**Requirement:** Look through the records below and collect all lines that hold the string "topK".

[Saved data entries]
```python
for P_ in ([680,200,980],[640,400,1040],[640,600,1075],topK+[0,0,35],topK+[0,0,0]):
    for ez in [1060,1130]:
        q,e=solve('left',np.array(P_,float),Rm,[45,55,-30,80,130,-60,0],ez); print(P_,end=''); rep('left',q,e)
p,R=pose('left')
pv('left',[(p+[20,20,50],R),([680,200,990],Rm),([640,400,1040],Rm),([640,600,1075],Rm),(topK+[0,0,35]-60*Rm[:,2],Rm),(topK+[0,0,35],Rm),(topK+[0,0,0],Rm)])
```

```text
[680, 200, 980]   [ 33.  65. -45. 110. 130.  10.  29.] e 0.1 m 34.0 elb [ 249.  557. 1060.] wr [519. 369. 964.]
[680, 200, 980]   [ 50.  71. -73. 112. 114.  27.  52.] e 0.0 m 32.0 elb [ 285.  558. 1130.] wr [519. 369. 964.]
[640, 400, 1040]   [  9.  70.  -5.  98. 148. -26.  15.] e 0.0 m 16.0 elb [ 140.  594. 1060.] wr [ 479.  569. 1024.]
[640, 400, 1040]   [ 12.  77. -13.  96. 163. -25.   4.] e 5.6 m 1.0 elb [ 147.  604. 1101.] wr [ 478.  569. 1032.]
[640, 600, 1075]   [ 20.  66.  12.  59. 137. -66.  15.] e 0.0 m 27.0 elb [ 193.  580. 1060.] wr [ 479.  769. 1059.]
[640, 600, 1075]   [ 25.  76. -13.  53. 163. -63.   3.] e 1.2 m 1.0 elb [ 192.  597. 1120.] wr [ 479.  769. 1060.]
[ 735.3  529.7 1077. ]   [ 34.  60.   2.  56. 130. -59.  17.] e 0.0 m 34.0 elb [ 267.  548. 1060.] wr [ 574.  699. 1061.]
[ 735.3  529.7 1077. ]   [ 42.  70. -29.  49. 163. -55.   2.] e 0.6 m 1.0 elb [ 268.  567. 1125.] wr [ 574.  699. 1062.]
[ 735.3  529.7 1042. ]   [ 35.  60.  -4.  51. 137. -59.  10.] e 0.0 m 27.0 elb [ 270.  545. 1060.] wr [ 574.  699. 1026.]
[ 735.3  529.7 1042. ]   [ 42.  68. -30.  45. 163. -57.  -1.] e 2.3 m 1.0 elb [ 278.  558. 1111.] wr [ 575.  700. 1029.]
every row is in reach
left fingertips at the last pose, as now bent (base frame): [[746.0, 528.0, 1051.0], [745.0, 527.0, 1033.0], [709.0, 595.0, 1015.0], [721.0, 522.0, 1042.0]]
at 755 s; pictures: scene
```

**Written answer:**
for P_ in ([680,200,980],[640,400,1040],[640,600,1075],topK+[0,0,35],topK+[0,0,0]):
pv('left',[(p+[20,20,50],R),([680,200,990],Rm),([640,400,1040],Rm),([640,600,1075],Rm),(topK+[0,0,35]-60*Rm[:,2],Rm),(topK+[0,0,35],Rm),(topK+[0,0,0],Rm)])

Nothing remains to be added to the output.